Referring to FIG. 1 , an electronic cigarette 100 in accordance with a preferred embodiment of the present invention mainly includes an outer housing 1, an atomizing sheath 2, a base seat 3, an atomizing core 4, a support seat 5, an inhaling nozzle assembly 6, a battery assembly 7, a controlling assembly 8 and a lampshade 9.
Referring to FIGS. 1-2 , the outer housing 1 is a lengthwise hollow cylindrical structure, i.e., a length of the outer housing 1 is much larger than a diameter of the outer housing 1. A circumferential wall of the outer housing 1 has at least one window 10. In the preferred embodiment, the outer housing 1 has six windows 10 in total. The six windows 10 are divided into two sets. Each of the two sets has three windows 10 therein. A center connecting line of the three windows 10 is parallel to a lengthwise direction of the outer housing 1, i.e., the three windows 10 are equidistantly disposed on the outer housing 1 along the lengthwise direction of the outer housing 1. Each window of one of the two sets is located at a same height location as a corresponding window of the other of the two sets.
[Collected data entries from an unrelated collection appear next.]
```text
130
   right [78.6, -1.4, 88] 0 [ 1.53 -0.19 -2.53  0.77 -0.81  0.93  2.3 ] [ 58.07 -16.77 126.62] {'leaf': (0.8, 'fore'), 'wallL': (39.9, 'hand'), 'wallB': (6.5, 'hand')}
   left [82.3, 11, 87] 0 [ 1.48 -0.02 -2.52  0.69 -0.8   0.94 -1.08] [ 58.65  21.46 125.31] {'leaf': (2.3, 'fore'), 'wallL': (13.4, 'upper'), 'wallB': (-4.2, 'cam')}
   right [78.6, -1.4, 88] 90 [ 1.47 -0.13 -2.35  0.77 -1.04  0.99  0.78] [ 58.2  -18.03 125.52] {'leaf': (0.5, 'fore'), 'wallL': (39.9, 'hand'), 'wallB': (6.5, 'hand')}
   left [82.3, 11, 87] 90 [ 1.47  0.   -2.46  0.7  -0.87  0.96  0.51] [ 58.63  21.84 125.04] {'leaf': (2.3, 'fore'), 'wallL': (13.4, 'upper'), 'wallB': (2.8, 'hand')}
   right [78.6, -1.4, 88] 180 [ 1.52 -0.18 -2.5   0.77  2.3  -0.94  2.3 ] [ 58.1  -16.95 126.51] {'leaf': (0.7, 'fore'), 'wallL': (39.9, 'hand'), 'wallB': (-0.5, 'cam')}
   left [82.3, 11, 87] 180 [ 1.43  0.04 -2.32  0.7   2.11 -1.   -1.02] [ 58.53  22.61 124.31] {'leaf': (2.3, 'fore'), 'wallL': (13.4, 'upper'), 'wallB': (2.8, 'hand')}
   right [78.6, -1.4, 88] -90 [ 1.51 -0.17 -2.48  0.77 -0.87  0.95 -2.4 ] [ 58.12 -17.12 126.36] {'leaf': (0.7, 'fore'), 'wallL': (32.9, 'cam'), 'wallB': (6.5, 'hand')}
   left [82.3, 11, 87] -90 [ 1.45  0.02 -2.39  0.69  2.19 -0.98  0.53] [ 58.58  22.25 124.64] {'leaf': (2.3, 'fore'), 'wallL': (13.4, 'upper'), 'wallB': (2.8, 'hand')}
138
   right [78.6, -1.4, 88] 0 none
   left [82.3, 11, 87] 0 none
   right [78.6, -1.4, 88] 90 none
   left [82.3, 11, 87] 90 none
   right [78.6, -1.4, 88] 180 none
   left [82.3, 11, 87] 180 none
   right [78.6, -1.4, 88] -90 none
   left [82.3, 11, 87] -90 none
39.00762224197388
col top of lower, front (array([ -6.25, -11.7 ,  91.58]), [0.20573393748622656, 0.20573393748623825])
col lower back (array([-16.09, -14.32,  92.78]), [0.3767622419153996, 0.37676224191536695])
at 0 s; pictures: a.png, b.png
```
Referring to FIGS. 1 and 3-4 , the atomizing sheath 2 is received and fixed in the outer housing 1. A length of the atomizing sheath 2 is smaller than the length of the outer housing 1. An upper edge of the atomizing sheath 2 is substantially flush with an upper edge of the outer housing 1. An outer wall of the atomizing sheath 2 is attachably fixed to an inner wall of the outer housing 1.
The atomizing sheath 2 is made by transparent and high-temperature tolerant plastic material, such as material of poly(1,4-cyclohexylene dimethylene terephthalate glycol) (Shorted for “PCTG”). PCTG is an amorphous copolyester. A commonly used comonomer in PCTG is cyclohexane dimethanol (CHDM), and therefore a full name of PCTG is poly(1,4-cyclohexylene dimethylene terephthalate glycol). PCTG is a polycondensation product under transesterification using three monomers including terephthalic acid (PTA), ethylene glycol (EG) and cyclohexane dimethanol (CHDM). In comparison to polyethylene terephthalate (PET), PCTG additionally includes a comonomer of cyclohexane dimethanol. In comparison to poly(1,4-cyclohexamethylene dimethylene terephthalate) (PCT), PCTG additionally includes a comonomer of ethylene glycol.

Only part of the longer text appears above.